Cómo poder conciliar tanta vitalidad, tanta emoción por vivir, cómo imaginar a
ese “muchacho” adicto a las causas revolucionarias, a la tolerancia, a las
búsquedas típicas de los años sesenta, cómo concebir que el máximo creador de
divertimientos en cada una de sus páginas se había dado a la tarea de morir. La
muerte parecía un concepto verdaderamente anómalo aplicado a Julio Cortázar.
Pocos escritores en la historia de
la literatura se han atrevido a tanto y con tanto éxito como este argentino
universal. Cortázar nos enseñó que la literatura es un juego, un juego
demasiado serio pero al fin un juego. Su más popular obra, Rayuela, que en México correspondería al juego del avión o al
bebeleche, es un espacio que representa
la libertad lectora. El lector es un elemento fundamental del libro, pues él
decide si quiere leer de manera convencional, es decir de principio a fin, o si
sigue un cuadro de instrucciones que
sugiere una serie de saltos en los capítulos, o en su defecto si el lector
establece el orden personal de la lectura del libro. Cortázar con esta
estrategia le dio la posibilidad al lector de ser también un autor que va
construyendo a voluntad el texto leído. Rayuela
es uno de los generadores de lo que se dio en llamar el lector activo. Esta
novela publicada en 1963, es un ejemplo más de lo que sucedería justo en esa
década emblemática respecto a las
libertades en el sigo XX, la década del rock and roll, de los hippies,
de los movimientos del 68 en México, en París, Estados unidos, la Primavera de
Praga, y desde luego del Boom latinoamericano, que daría carta de ciudadanía
universal a la literatura escrita en español fuera de España.

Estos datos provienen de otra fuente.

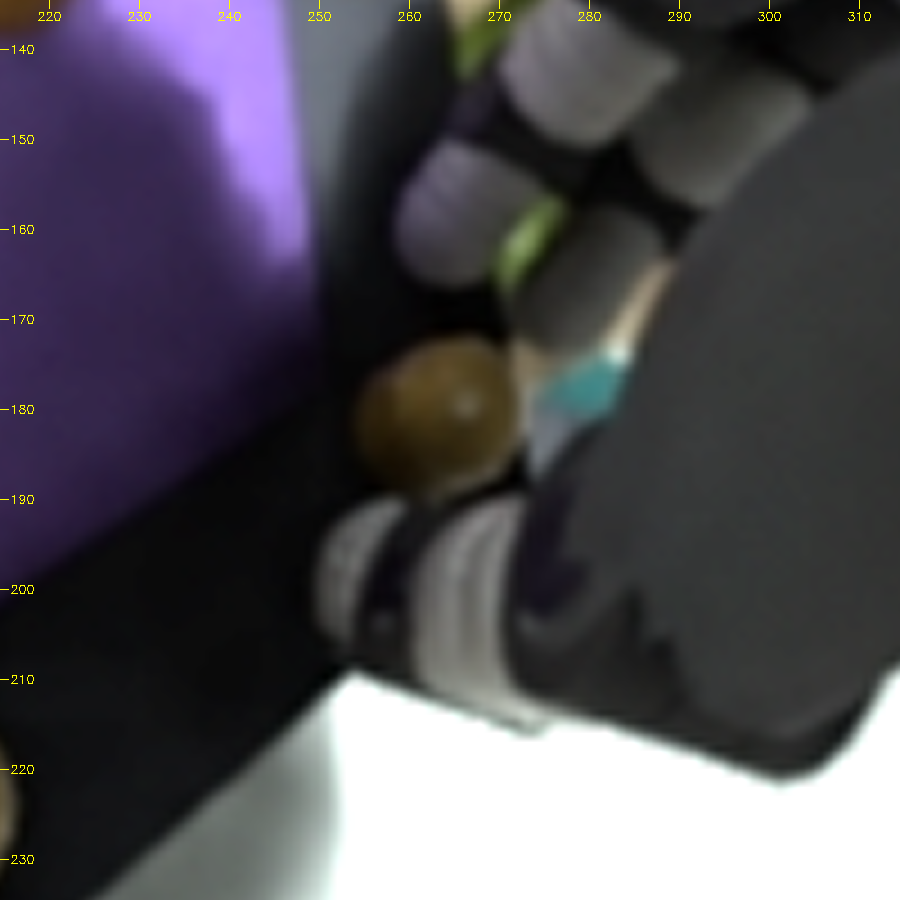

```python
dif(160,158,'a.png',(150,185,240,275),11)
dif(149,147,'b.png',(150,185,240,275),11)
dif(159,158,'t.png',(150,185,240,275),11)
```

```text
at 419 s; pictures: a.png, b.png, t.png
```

Cortázar jugó un papel muy
comprometido con las causas sociales, hombre consciente y sensible simpatizó
con la izquierda de su tiempo y con los movimientos antiimperialistas, fue un
declarado enemigo de las dictaduras que ensuciaron la historia de Latinoamérica.
No obstante, su literatura nunca fue panfletaria, por el contrario sus cuentos
gozan de una marcada indagación en la difíciles fronteras entre el sueño y la
vigilia, entre el mundo real y las fantasías y los más profundo anhelos, se
sumerge en las hipótesis más atrevidas en lo referente a las relaciones que la
ficción establece con nuestra vida cotidiana. Podríamos catalogar los cuentos
de Julio Cortázar como fantásticos, salvo que esa fantasía está arraigada en
las circunstancias más realistas de nuestra vidas. El hombre que lee una novela
en la que se fragua su propia muerte en manos de su esposa adúltera y del
amante, la culta y opulenta pianista argentina que descubre que en el Bélgica
tiene una vida alterna como pordiosera, la casa que va siendo tomada por “algo”
que termina por expulsar a sus moradores, son sólo ejemplos memorables de la
maestría de Julio Cortázar.
Hace 30 años, decía, perdimos a
Julio Cortázar, en el sentido en que ya no aspiraremos e verlo en una
conferencia u obtener de él un autógrafo o una fotografía, ya no podremos decirle gracias personalmente
por sus libros, y ni siquiera despedirnos de él. Porque para los que nunca lo
tratamos personalmente será siempre ese desconocido imprescindible, que lo
extrañamos por todo lo se llevó al morir,
y que lo queremos entrañablemente por todo lo que nos dejó.